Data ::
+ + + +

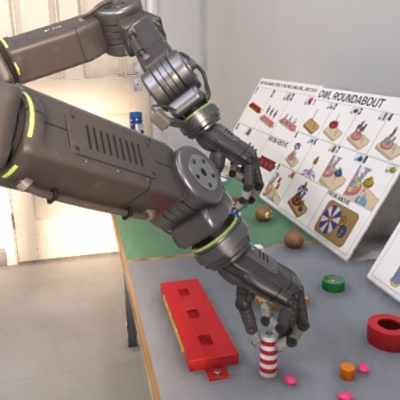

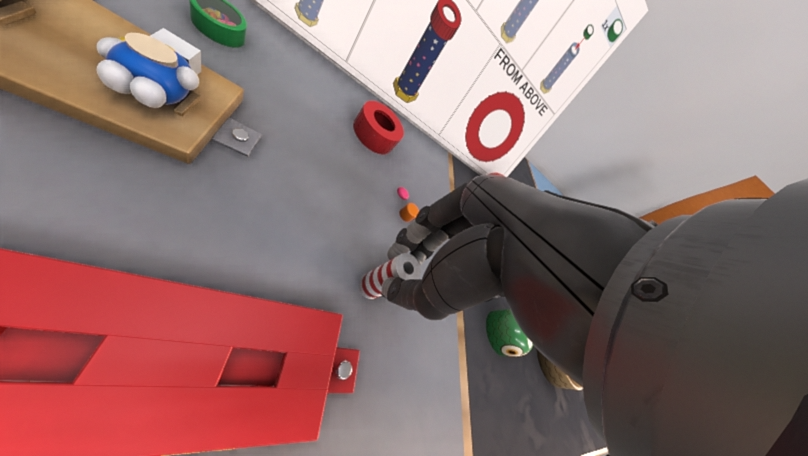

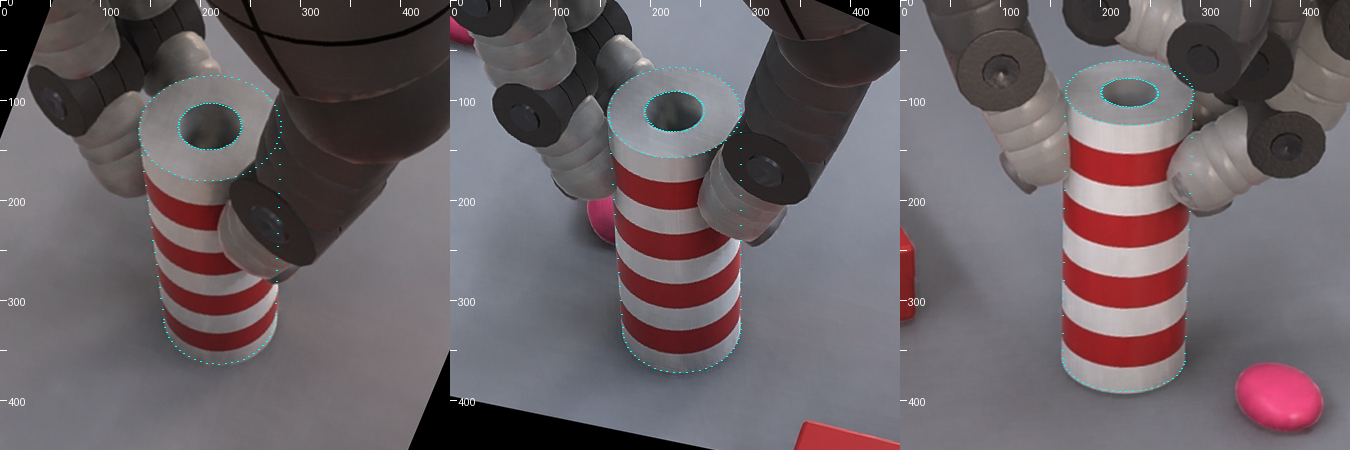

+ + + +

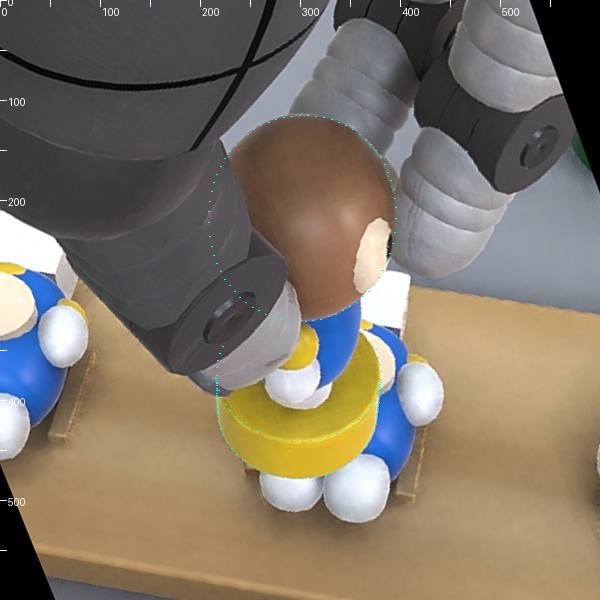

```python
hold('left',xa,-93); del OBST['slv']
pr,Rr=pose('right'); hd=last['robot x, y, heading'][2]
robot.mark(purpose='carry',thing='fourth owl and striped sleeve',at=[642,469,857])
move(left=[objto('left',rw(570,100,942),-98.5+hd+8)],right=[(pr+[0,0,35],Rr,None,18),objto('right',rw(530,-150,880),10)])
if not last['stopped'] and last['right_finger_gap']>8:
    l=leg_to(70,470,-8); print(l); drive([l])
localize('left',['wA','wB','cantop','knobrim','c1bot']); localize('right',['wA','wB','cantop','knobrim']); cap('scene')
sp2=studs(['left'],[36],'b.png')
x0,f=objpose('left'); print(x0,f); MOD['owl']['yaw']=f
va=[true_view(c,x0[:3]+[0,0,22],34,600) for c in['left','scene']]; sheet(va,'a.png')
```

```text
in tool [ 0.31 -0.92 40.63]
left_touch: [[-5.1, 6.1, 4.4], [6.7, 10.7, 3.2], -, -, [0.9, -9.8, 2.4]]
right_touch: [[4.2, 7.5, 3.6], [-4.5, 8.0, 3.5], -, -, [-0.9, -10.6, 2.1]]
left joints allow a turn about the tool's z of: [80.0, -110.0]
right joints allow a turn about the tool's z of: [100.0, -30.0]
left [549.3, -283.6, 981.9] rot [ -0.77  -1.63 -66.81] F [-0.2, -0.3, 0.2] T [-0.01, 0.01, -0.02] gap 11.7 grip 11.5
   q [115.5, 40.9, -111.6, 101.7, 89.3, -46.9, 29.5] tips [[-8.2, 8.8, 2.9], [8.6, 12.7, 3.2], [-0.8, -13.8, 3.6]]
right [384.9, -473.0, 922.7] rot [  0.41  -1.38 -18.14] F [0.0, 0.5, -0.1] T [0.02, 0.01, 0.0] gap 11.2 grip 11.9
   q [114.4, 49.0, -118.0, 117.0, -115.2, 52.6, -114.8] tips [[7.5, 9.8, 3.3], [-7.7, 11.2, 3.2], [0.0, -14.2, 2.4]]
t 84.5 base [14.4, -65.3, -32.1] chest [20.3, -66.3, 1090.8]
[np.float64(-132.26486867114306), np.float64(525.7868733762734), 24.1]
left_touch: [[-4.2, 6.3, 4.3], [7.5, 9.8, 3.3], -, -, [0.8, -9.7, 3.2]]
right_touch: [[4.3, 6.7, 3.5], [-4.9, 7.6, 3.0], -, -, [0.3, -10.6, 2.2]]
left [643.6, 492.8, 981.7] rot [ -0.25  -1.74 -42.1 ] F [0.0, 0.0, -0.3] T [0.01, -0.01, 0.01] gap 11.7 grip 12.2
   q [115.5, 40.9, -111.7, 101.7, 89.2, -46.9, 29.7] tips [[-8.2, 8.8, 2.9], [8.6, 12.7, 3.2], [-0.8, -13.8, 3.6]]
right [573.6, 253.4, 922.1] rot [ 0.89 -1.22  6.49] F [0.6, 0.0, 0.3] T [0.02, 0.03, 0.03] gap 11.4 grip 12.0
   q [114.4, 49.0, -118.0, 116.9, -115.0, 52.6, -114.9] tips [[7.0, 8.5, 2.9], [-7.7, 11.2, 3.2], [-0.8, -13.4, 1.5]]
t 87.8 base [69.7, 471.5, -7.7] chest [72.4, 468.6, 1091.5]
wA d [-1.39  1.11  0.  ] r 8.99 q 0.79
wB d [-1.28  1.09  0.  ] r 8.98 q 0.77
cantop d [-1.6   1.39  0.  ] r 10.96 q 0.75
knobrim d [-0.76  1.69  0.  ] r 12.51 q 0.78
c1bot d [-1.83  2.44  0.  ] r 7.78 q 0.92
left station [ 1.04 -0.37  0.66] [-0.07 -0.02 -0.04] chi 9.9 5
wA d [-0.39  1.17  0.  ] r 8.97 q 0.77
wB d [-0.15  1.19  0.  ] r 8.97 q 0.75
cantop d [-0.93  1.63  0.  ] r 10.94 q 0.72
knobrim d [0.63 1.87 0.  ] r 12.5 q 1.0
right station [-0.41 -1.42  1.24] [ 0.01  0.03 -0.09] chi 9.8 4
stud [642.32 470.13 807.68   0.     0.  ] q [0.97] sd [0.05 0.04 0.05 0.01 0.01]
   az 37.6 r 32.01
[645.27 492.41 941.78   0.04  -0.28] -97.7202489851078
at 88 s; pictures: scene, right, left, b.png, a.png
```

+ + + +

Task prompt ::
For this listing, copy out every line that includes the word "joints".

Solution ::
left joints allow a turn about the tool's z of: [80.0, -110.0]
right joints allow a turn about the tool's z of: [100.0, -30.0]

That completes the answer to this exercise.